As revived by the Pan Asian Repertory Theatre as part of their Masterpiece Cycle, Shogun Macbeth is a novel attempt at reinventing Shakespeare.
Though the recent Rupert Goold-directed production of Macbeth on Broadway starring Patrick Stewart rethought the play as a Soviet narrative without changing the text, here elements of the play have been altered (mainly as regards characters’ titles and the names of places) in order to accommodate the new Japanese setting.The plot of the play is the same as its source. Three witches (here called “yojos” and presented as fiendish wig-wearing kabuki-style figures) prophesy the ascendence of Macbeth to the highest office in the land, the shogunate. They tell Macbeth that no man of woman born can bring him down, but in order to seize power, he must kill the current shogun, an act he commits reluctantly upon the goading of his wife, Fujin Macbeth. Of course, the seeds of Macbeth’s demise are planted early on; it’s the intricate plotting of it all that keeps an audience hooked. This adaptation has done wise not to stray from Shakespeare’s general narrative.

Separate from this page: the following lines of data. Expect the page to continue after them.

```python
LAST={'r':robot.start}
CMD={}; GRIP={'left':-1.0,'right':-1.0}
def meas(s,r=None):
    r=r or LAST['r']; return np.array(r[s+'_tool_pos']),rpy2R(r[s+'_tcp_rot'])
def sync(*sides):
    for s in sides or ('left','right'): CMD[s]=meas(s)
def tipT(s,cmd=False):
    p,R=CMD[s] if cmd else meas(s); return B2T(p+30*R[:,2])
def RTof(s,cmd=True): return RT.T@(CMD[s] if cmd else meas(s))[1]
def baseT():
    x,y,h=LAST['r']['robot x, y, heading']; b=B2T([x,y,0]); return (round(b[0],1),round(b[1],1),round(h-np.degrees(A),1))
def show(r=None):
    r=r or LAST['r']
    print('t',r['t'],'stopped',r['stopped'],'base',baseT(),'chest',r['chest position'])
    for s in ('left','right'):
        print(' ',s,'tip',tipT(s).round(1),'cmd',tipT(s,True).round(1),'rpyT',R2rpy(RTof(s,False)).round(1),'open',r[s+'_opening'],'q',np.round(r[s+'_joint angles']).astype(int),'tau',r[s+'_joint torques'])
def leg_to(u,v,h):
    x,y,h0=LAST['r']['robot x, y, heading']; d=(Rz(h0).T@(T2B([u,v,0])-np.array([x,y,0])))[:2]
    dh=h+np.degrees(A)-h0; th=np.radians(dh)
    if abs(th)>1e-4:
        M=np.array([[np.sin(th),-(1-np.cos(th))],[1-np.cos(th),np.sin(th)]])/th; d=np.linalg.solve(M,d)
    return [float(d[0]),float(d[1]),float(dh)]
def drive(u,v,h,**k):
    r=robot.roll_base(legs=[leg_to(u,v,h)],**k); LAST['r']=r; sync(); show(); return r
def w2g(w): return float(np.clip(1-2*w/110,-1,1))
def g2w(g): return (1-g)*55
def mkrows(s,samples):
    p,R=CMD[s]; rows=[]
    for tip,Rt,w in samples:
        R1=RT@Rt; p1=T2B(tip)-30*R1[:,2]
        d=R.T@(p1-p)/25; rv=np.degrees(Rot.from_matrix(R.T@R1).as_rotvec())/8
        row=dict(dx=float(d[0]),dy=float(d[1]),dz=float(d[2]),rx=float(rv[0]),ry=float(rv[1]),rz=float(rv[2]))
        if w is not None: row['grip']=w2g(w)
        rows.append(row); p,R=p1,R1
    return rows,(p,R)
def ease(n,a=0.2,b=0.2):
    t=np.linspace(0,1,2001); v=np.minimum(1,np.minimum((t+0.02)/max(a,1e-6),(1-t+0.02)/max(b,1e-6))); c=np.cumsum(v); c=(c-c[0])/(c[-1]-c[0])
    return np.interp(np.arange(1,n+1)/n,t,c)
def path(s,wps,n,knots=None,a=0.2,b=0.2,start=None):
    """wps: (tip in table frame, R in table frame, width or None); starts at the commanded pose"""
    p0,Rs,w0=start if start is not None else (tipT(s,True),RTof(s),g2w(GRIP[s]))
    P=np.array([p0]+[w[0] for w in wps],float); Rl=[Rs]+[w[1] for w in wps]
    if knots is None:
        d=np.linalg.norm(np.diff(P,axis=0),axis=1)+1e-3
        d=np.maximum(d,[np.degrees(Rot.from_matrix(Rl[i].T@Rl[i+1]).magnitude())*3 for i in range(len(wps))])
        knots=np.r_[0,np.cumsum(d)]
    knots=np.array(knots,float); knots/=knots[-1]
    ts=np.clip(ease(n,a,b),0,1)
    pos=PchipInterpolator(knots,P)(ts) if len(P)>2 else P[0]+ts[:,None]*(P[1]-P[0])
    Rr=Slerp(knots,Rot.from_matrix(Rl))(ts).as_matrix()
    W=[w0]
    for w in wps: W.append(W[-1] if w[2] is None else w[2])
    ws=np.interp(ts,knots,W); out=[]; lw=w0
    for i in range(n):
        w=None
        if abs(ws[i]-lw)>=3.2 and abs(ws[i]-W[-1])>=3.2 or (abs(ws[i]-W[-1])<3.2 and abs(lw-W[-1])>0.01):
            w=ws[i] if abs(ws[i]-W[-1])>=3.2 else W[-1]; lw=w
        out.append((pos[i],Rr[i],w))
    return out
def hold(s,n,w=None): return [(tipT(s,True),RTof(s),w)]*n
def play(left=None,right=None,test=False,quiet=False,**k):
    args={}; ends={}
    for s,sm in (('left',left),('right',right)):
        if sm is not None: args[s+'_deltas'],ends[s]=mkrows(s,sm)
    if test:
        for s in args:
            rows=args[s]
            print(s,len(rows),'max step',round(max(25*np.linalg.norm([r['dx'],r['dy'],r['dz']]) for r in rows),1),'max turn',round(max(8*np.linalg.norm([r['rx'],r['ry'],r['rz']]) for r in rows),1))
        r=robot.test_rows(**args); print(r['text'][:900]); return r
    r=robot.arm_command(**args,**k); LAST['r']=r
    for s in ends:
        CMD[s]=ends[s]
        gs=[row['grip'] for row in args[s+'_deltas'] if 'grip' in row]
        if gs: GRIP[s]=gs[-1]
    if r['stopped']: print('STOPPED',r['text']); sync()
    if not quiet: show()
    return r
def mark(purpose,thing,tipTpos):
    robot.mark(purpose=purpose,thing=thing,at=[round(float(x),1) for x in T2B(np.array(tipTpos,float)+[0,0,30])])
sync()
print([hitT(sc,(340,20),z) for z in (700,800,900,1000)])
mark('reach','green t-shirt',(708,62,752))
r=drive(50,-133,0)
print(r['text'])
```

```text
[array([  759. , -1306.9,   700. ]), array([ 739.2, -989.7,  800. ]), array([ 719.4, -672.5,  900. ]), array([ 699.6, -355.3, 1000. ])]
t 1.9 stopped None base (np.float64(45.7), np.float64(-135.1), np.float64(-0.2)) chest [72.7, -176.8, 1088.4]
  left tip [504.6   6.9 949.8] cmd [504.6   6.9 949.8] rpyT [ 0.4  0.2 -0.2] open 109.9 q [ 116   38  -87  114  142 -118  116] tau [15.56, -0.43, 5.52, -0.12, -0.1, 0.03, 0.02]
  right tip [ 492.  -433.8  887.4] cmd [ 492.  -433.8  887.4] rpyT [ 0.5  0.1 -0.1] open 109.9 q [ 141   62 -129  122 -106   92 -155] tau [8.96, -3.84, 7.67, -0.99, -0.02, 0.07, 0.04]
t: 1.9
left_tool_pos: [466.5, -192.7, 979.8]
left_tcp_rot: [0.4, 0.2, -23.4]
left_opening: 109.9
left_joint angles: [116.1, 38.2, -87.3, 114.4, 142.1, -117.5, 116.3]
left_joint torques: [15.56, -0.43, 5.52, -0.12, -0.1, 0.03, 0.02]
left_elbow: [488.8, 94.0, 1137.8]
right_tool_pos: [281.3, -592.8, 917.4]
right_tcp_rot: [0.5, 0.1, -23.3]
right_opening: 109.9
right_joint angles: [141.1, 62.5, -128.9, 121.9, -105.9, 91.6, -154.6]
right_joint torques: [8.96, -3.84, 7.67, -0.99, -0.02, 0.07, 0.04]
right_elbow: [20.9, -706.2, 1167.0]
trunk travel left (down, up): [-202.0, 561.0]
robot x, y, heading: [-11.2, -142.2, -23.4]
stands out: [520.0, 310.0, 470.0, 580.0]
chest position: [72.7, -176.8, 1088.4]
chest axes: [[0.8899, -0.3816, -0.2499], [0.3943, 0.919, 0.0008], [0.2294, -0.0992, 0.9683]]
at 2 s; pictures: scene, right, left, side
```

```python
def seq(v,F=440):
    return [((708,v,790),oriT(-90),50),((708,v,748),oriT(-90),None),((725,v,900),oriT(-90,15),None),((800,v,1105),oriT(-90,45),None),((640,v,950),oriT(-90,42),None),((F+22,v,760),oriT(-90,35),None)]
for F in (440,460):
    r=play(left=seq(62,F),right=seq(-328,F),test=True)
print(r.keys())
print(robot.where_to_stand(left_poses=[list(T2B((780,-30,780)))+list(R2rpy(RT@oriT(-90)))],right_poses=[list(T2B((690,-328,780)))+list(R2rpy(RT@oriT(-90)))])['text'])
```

Shogun Macbeth‘s major change to the text is in adding a misguided narrator character, a choice that adds little to the merit of the work. Called a Biwa Hoshi in the program, the narrator is described as a “music-playing priest.” His presence here seems to be an attempt at contextualizing the play, but he’s more tacked-on than integral to the proceedings. He speaks only to convey vague haiku-style moral messages. But this narrator only serves to sidetrack the main action; this new version only needs to trust in the strength of its central narrative.
As regards the look of the play, the two-dimensional set by Charlie Corcoran, dominated by a cut-out Buddha statue, seems static next to the energy of the performers as they execute Sachiyo Ito’s Japanese movement choreography, fighting with aplomb. The quality of the performances varies (some overacting can be detected), but there is one standout performance amongst the bunch – Rosanne Ma as Fujin Macbeth. From the start, she portrays Fujin Macbeth as willing to manipulate Macbeth in order to climb the social ladder. By the end of the play, she’s gone totally mad, and the physicality of her performance, her fingers outstretched in overexcitement, perfectly conveys her fallen status.
Despite Ma’s outstanding performance, too much about this production was lacking for me to recommend it wholeheartedly. Sporadic lazy performances and over-the-top lighting by Victer En Yu Tan distracted from the strengths of the script.
Though setting the play in a different time period at first seems a novel idea, the necessity of a glossary of words and place names in the program detracts from a non-Japanese speaker’s enjoyment of the production. It’s true that companies should be able to look at the works of Shakespeare from a variety of new and varied angles (even companies during Shakespeare’s times eschewed the use of accurate period sets and costumes), but there ought to be some new light shed on the play as a result rather than additional distraction.
While I appreciate adaptor Briggs’s attempt at allowing Asian American actors a go at Shakespeare’s text, it’s unclear exactly what the change in setting is meant to signify. If it’s meant as an attack on the values of feudal societies, more context is necessary in order to convey this to an audience. As it stands, Shogun Macbeth is merely an interesting dramatic exercise. It has the potential to say something new, but instead it rehashes what we’ve already seen, tossing in a few samurai swords and a fog machine for effect.